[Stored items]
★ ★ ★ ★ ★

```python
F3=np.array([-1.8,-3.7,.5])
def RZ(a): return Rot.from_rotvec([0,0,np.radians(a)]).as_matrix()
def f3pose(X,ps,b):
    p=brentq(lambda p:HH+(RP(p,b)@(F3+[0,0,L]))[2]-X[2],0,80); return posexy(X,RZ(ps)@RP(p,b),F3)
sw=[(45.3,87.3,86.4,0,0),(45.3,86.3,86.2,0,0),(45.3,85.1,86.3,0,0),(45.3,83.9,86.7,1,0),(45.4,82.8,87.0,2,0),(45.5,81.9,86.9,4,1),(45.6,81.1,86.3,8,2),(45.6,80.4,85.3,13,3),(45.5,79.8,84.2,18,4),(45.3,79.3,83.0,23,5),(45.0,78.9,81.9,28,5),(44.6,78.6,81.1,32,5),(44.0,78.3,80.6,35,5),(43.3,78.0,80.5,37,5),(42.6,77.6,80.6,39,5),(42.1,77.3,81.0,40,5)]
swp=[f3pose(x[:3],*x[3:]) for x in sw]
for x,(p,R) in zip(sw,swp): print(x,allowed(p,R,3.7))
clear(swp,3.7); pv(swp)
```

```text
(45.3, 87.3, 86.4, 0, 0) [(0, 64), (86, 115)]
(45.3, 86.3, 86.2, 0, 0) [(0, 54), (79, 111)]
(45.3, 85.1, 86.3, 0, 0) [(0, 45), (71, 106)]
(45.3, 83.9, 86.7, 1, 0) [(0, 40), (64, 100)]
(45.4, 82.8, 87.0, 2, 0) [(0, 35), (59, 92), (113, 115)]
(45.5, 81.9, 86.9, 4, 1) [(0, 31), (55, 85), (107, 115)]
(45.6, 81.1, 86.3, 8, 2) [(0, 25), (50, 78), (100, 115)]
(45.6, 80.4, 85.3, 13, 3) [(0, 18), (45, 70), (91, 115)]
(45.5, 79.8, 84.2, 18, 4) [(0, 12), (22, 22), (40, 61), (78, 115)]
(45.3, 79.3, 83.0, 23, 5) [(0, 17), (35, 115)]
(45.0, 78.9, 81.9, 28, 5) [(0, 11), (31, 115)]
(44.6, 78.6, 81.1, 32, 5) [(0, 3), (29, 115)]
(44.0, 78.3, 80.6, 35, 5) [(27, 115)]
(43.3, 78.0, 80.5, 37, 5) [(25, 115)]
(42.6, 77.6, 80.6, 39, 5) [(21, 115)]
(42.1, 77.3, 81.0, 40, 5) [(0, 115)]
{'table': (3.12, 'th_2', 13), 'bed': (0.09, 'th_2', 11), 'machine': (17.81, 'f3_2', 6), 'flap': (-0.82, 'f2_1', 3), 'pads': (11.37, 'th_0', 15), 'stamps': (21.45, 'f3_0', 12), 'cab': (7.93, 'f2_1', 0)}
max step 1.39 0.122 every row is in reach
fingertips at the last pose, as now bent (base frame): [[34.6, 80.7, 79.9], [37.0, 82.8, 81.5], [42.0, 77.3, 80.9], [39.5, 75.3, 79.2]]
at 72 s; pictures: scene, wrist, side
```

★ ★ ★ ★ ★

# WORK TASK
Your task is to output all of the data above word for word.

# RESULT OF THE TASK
```python
F3=np.array([-1.8,-3.7,.5])
def RZ(a): return Rot.from_rotvec([0,0,np.radians(a)]).as_matrix()
def f3pose(X,ps,b):
    p=brentq(lambda p:HH+(RP(p,b)@(F3+[0,0,L]))[2]-X[2],0,80); return posexy(X,RZ(ps)@RP(p,b),F3)
sw=[(45.3,87.3,86.4,0,0),(45.3,86.3,86.2,0,0),(45.3,85.1,86.3,0,0),(45.3,83.9,86.7,1,0),(45.4,82.8,87.0,2,0),(45.5,81.9,86.9,4,1),(45.6,81.1,86.3,8,2),(45.6,80.4,85.3,13,3),(45.5,79.8,84.2,18,4),(45.3,79.3,83.0,23,5),(45.0,78.9,81.9,28,5),(44.6,78.6,81.1,32,5),(44.0,78.3,80.6,35,5),(43.3,78.0,80.5,37,5),(42.6,77.6,80.6,39,5),(42.1,77.3,81.0,40,5)]
swp=[f3pose(x[:3],*x[3:]) for x in sw]
for x,(p,R) in zip(sw,swp): print(x,allowed(p,R,3.7))
clear(swp,3.7); pv(swp)
```

```text
(45.3, 87.3, 86.4, 0, 0) [(0, 64), (86, 115)]
(45.3, 86.3, 86.2, 0, 0) [(0, 54), (79, 111)]
(45.3, 85.1, 86.3, 0, 0) [(0, 45), (71, 106)]
(45.3, 83.9, 86.7, 1, 0) [(0, 40), (64, 100)]
(45.4, 82.8, 87.0, 2, 0) [(0, 35), (59, 92), (113, 115)]
(45.5, 81.9, 86.9, 4, 1) [(0, 31), (55, 85), (107, 115)]
(45.6, 81.1, 86.3, 8, 2) [(0, 25), (50, 78), (100, 115)]
(45.6, 80.4, 85.3, 13, 3) [(0, 18), (45, 70), (91, 115)]
(45.5, 79.8, 84.2, 18, 4) [(0, 12), (22, 22), (40, 61), (78, 115)]
(45.3, 79.3, 83.0, 23, 5) [(0, 17), (35, 115)]
(45.0, 78.9, 81.9, 28, 5) [(0, 11), (31, 115)]
(44.6, 78.6, 81.1, 32, 5) [(0, 3), (29, 115)]
(44.0, 78.3, 80.6, 35, 5) [(27, 115)]
(43.3, 78.0, 80.5, 37, 5) [(25, 115)]
(42.6, 77.6, 80.6, 39, 5) [(21, 115)]
(42.1, 77.3, 81.0, 40, 5) [(0, 115)]
{'table': (3.12, 'th_2', 13), 'bed': (0.09, 'th_2', 11), 'machine': (17.81, 'f3_2', 6), 'flap': (-0.82, 'f2_1', 3), 'pads': (11.37, 'th_0', 15), 'stamps': (21.45, 'f3_0', 12), 'cab': (7.93, 'f2_1', 0)}
max step 1.39 0.122 every row is in reach
fingertips at the last pose, as now bent (base frame): [[34.6, 80.7, 79.9], [37.0, 82.8, 81.5], [42.0, 77.3, 80.9], [39.5, 75.3, 79.2]]
at 72 s; pictures: scene, wrist, side
```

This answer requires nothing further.